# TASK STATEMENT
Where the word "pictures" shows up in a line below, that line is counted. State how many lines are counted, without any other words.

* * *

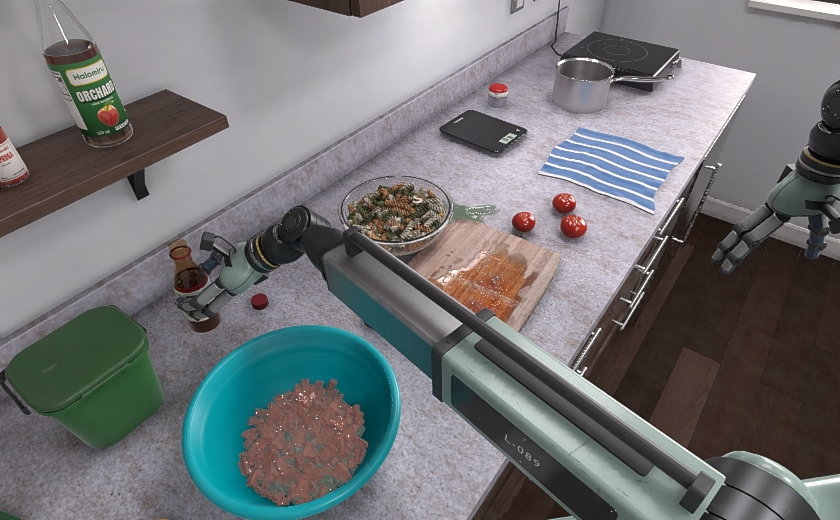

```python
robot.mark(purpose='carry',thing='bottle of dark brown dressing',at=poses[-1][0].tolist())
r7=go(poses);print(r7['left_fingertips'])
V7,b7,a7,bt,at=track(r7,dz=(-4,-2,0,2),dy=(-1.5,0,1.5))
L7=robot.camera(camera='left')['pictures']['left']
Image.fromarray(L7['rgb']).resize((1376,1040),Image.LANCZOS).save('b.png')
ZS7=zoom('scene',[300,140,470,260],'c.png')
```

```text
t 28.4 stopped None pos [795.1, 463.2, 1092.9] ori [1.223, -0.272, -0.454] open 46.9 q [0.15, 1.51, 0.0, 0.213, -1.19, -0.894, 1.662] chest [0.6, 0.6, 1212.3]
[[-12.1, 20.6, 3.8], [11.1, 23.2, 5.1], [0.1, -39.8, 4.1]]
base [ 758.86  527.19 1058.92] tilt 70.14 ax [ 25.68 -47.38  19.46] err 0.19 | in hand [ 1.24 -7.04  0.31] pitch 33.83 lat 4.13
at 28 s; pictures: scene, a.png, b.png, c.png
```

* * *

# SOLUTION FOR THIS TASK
2